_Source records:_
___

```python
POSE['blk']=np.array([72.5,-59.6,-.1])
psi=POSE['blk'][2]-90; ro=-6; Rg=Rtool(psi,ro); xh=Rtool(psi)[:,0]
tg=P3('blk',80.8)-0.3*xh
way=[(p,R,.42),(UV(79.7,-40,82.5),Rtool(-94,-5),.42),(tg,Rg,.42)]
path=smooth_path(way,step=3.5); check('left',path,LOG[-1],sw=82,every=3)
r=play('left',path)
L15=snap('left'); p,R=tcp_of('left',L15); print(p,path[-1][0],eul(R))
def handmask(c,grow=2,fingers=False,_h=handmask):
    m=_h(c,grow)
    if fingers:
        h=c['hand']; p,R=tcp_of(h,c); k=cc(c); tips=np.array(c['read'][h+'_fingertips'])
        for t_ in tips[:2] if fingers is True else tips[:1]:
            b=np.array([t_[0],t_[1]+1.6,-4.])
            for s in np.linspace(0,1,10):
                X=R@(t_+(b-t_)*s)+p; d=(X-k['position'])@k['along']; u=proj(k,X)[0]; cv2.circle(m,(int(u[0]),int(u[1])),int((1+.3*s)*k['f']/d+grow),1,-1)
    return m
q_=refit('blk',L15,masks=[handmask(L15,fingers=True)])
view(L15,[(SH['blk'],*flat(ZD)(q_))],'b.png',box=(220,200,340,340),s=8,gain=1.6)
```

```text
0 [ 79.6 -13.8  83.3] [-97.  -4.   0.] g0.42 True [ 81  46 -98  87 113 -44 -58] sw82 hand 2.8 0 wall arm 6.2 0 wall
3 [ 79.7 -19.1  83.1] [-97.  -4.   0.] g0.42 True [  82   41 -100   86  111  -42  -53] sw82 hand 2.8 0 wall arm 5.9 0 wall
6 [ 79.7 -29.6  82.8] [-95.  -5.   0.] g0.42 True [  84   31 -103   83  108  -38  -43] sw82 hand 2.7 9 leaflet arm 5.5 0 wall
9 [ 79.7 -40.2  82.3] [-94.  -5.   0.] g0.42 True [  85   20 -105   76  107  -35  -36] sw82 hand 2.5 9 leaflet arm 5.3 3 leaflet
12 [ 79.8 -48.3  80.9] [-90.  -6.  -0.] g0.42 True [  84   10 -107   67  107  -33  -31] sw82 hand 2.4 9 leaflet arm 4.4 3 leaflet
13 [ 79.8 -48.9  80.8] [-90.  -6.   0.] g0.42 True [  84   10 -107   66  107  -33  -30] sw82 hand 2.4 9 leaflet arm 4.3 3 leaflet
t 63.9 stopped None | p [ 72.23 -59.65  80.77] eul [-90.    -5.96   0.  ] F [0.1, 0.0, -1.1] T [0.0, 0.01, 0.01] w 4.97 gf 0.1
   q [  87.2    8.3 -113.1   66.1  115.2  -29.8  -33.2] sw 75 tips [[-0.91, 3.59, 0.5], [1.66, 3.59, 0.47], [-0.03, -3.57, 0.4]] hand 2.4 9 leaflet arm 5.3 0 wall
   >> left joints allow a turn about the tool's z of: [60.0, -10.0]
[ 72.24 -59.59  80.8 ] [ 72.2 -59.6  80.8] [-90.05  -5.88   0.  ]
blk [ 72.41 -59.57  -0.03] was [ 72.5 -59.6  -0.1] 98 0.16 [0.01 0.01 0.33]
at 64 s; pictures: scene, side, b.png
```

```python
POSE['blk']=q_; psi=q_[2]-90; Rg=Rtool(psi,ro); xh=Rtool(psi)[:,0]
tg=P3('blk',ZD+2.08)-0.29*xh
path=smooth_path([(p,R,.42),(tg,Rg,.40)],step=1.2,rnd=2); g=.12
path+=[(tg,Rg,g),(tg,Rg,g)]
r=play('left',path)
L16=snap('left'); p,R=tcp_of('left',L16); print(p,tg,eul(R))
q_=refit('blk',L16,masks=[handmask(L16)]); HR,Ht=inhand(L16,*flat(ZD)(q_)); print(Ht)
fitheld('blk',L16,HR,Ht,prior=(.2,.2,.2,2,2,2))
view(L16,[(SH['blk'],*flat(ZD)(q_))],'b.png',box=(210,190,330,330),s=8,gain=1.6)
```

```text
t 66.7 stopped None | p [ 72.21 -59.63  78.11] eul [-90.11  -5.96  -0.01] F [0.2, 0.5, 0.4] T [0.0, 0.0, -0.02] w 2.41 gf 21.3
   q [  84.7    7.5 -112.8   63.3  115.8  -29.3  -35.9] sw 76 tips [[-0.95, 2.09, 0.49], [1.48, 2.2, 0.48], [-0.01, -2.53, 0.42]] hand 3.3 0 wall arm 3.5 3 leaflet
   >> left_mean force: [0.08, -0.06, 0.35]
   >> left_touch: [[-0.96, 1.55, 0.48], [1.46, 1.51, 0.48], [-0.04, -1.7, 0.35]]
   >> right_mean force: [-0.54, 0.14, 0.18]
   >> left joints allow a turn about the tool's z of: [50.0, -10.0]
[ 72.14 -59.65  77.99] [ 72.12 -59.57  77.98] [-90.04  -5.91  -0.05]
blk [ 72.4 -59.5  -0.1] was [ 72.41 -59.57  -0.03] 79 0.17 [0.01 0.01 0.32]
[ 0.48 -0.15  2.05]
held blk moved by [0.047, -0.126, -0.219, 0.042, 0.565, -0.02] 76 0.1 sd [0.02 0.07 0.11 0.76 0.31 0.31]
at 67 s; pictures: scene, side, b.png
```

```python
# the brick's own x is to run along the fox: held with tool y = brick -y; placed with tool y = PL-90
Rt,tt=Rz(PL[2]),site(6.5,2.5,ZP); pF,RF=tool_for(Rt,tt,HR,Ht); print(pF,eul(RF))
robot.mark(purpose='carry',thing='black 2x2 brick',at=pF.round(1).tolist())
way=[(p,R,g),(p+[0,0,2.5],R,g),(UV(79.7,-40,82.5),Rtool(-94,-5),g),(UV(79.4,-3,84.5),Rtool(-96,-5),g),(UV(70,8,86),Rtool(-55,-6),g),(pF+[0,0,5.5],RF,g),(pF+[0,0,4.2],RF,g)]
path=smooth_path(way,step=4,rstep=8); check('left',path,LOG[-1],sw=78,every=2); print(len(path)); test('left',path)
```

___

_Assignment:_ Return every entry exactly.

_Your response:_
```python
POSE['blk']=np.array([72.5,-59.6,-.1])
psi=POSE['blk'][2]-90; ro=-6; Rg=Rtool(psi,ro); xh=Rtool(psi)[:,0]
tg=P3('blk',80.8)-0.3*xh
way=[(p,R,.42),(UV(79.7,-40,82.5),Rtool(-94,-5),.42),(tg,Rg,.42)]
path=smooth_path(way,step=3.5); check('left',path,LOG[-1],sw=82,every=3)
r=play('left',path)
L15=snap('left'); p,R=tcp_of('left',L15); print(p,path[-1][0],eul(R))
def handmask(c,grow=2,fingers=False,_h=handmask):
    m=_h(c,grow)
    if fingers:
        h=c['hand']; p,R=tcp_of(h,c); k=cc(c); tips=np.array(c['read'][h+'_fingertips'])
        for t_ in tips[:2] if fingers is True else tips[:1]:
            b=np.array([t_[0],t_[1]+1.6,-4.])
            for s in np.linspace(0,1,10):
                X=R@(t_+(b-t_)*s)+p; d=(X-k['position'])@k['along']; u=proj(k,X)[0]; cv2.circle(m,(int(u[0]),int(u[1])),int((1+.3*s)*k['f']/d+grow),1,-1)
    return m
q_=refit('blk',L15,masks=[handmask(L15,fingers=True)])
view(L15,[(SH['blk'],*flat(ZD)(q_))],'b.png',box=(220,200,340,340),s=8,gain=1.6)
```

```text
0 [ 79.6 -13.8  83.3] [-97.  -4.   0.] g0.42 True [ 81  46 -98  87 113 -44 -58] sw82 hand 2.8 0 wall arm 6.2 0 wall
3 [ 79.7 -19.1  83.1] [-97.  -4.   0.] g0.42 True [  82   41 -100   86  111  -42  -53] sw82 hand 2.8 0 wall arm 5.9 0 wall
6 [ 79.7 -29.6  82.8] [-95.  -5.   0.] g0.42 True [  84   31 -103   83  108  -38  -43] sw82 hand 2.7 9 leaflet arm 5.5 0 wall
9 [ 79.7 -40.2  82.3] [-94.  -5.   0.] g0.42 True [  85   20 -105   76  107  -35  -36] sw82 hand 2.5 9 leaflet arm 5.3 3 leaflet
12 [ 79.8 -48.3  80.9] [-90.  -6.  -0.] g0.42 True [  84   10 -107   67  107  -33  -31] sw82 hand 2.4 9 leaflet arm 4.4 3 leaflet
13 [ 79.8 -48.9  80.8] [-90.  -6.   0.] g0.42 True [  84   10 -107   66  107  -33  -30] sw82 hand 2.4 9 leaflet arm 4.3 3 leaflet
t 63.9 stopped None | p [ 72.23 -59.65  80.77] eul [-90.    -5.96   0.  ] F [0.1, 0.0, -1.1] T [0.0, 0.01, 0.01] w 4.97 gf 0.1
   q [  87.2    8.3 -113.1   66.1  115.2  -29.8  -33.2] sw 75 tips [[-0.91, 3.59, 0.5], [1.66, 3.59, 0.47], [-0.03, -3.57, 0.4]] hand 2.4 9 leaflet arm 5.3 0 wall
   >> left joints allow a turn about the tool's z of: [60.0, -10.0]
[ 72.24 -59.59  80.8 ] [ 72.2 -59.6  80.8] [-90.05  -5.88   0.  ]
blk [ 72.41 -59.57  -0.03] was [ 72.5 -59.6  -0.1] 98 0.16 [0.01 0.01 0.33]
at 64 s; pictures: scene, side, b.png
```

```python
POSE['blk']=q_; psi=q_[2]-90; Rg=Rtool(psi,ro); xh=Rtool(psi)[:,0]
tg=P3('blk',ZD+2.08)-0.29*xh
path=smooth_path([(p,R,.42),(tg,Rg,.40)],step=1.2,rnd=2); g=.12
path+=[(tg,Rg,g),(tg,Rg,g)]
r=play('left',path)
L16=snap('left'); p,R=tcp_of('left',L16); print(p,tg,eul(R))
q_=refit('blk',L16,masks=[handmask(L16)]); HR,Ht=inhand(L16,*flat(ZD)(q_)); print(Ht)
fitheld('blk',L16,HR,Ht,prior=(.2,.2,.2,2,2,2))
view(L16,[(SH['blk'],*flat(ZD)(q_))],'b.png',box=(210,190,330,330),s=8,gain=1.6)
```

```text
t 66.7 stopped None | p [ 72.21 -59.63  78.11] eul [-90.11  -5.96  -0.01] F [0.2, 0.5, 0.4] T [0.0, 0.0, -0.02] w 2.41 gf 21.3
   q [  84.7    7.5 -112.8   63.3  115.8  -29.3  -35.9] sw 76 tips [[-0.95, 2.09, 0.49], [1.48, 2.2, 0.48], [-0.01, -2.53, 0.42]] hand 3.3 0 wall arm 3.5 3 leaflet
   >> left_mean force: [0.08, -0.06, 0.35]
   >> left_touch: [[-0.96, 1.55, 0.48], [1.46, 1.51, 0.48], [-0.04, -1.7, 0.35]]
   >> right_mean force: [-0.54, 0.14, 0.18]
   >> left joints allow a turn about the tool's z of: [50.0, -10.0]
[ 72.14 -59.65  77.99] [ 72.12 -59.57  77.98] [-90.04  -5.91  -0.05]
blk [ 72.4 -59.5  -0.1] was [ 72.41 -59.57  -0.03] 79 0.17 [0.01 0.01 0.32]
[ 0.48 -0.15  2.05]
held blk moved by [0.047, -0.126, -0.219, 0.042, 0.565, -0.02] 76 0.1 sd [0.02 0.07 0.11 0.76 0.31 0.31]
at 67 s; pictures: scene, side, b.png
```

```python
# the brick's own x is to run along the fox: held with tool y = brick -y; placed with tool y = PL-90
Rt,tt=Rz(PL[2]),site(6.5,2.5,ZP); pF,RF=tool_for(Rt,tt,HR,Ht); print(pF,eul(RF))
robot.mark(purpose='carry',thing='black 2x2 brick',at=pF.round(1).tolist())
way=[(p,R,g),(p+[0,0,2.5],R,g),(UV(79.7,-40,82.5),Rtool(-94,-5),g),(UV(79.4,-3,84.5),Rtool(-96,-5),g),(UV(70,8,86),Rtool(-55,-6),g),(pF+[0,0,5.5],RF,g),(pF+[0,0,4.2],RF,g)]
path=smooth_path(way,step=4,rstep=8); check('left',path,LOG[-1],sw=78,every=2); print(len(path)); test('left',path)
```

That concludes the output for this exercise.